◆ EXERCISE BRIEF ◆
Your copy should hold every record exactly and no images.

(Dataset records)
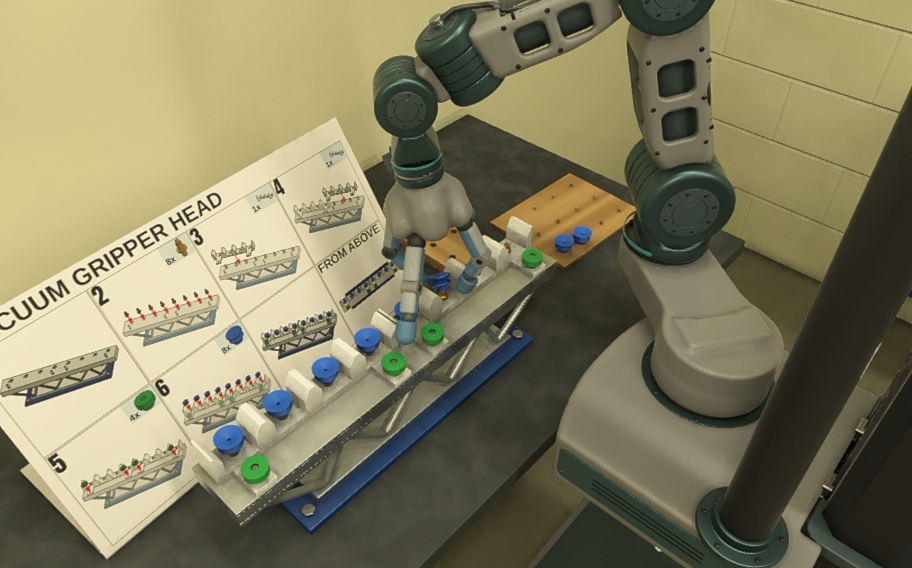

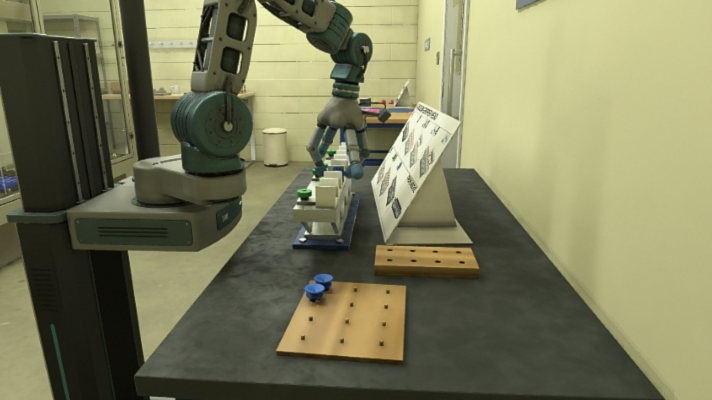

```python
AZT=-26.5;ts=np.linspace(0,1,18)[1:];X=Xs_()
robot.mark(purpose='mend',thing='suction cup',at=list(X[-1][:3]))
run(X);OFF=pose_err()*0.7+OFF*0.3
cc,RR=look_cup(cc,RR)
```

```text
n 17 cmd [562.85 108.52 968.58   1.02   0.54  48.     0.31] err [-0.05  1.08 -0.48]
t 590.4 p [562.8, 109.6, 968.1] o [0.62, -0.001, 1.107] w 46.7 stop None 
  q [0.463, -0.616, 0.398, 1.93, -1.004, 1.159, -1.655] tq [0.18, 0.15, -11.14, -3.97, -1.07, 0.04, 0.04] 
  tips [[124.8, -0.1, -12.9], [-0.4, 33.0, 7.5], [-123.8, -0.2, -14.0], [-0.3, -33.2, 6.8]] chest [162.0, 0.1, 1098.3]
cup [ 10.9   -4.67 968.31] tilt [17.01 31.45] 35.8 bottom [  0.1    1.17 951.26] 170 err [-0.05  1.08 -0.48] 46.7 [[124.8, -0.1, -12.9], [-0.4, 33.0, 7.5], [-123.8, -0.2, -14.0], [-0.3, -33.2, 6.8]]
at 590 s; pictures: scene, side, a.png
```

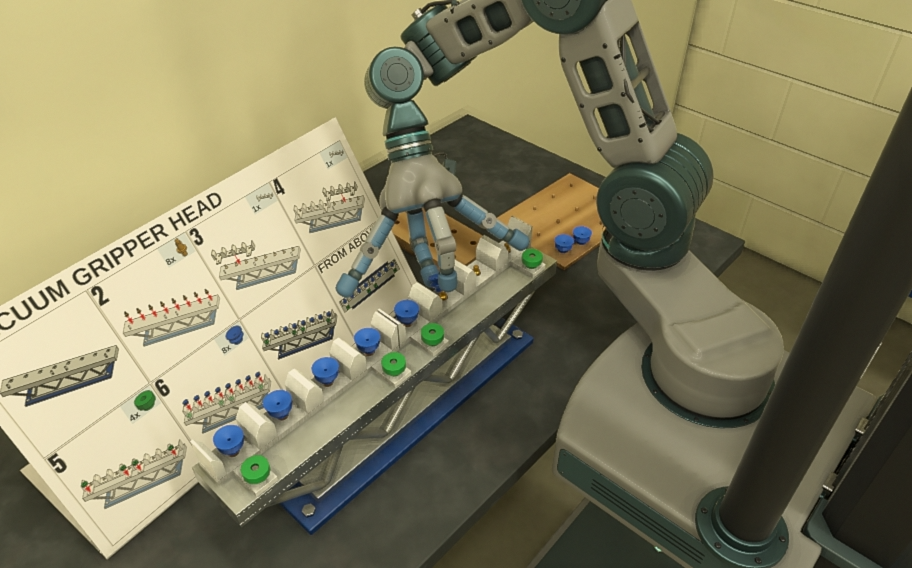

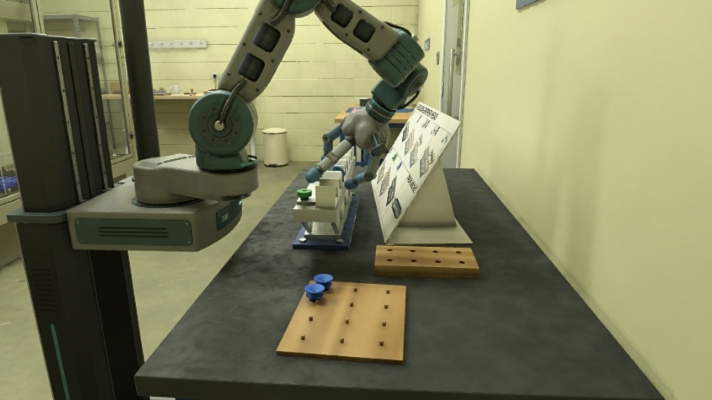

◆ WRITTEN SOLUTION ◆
```python
AZT=-26.5;ts=np.linspace(0,1,18)[1:];X=Xs_()
robot.mark(purpose='mend',thing='suction cup',at=list(X[-1][:3]))
run(X);OFF=pose_err()*0.7+OFF*0.3
cc,RR=look_cup(cc,RR)
```

```text
n 17 cmd [562.85 108.52 968.58   1.02   0.54  48.     0.31] err [-0.05  1.08 -0.48]
t 590.4 p [562.8, 109.6, 968.1] o [0.62, -0.001, 1.107] w 46.7 stop None 
  q [0.463, -0.616, 0.398, 1.93, -1.004, 1.159, -1.655] tq [0.18, 0.15, -11.14, -3.97, -1.07, 0.04, 0.04] 
  tips [[124.8, -0.1, -12.9], [-0.4, 33.0, 7.5], [-123.8, -0.2, -14.0], [-0.3, -33.2, 6.8]] chest [162.0, 0.1, 1098.3]
cup [ 10.9   -4.67 968.31] tilt [17.01 31.45] 35.8 bottom [  0.1    1.17 951.26] 170 err [-0.05  1.08 -0.48] 46.7 [[124.8, -0.1, -12.9], [-0.4, 33.0, 7.5], [-123.8, -0.2, -14.0], [-0.3, -33.2, 6.8]]
at 590 s; pictures: scene, side, a.png
```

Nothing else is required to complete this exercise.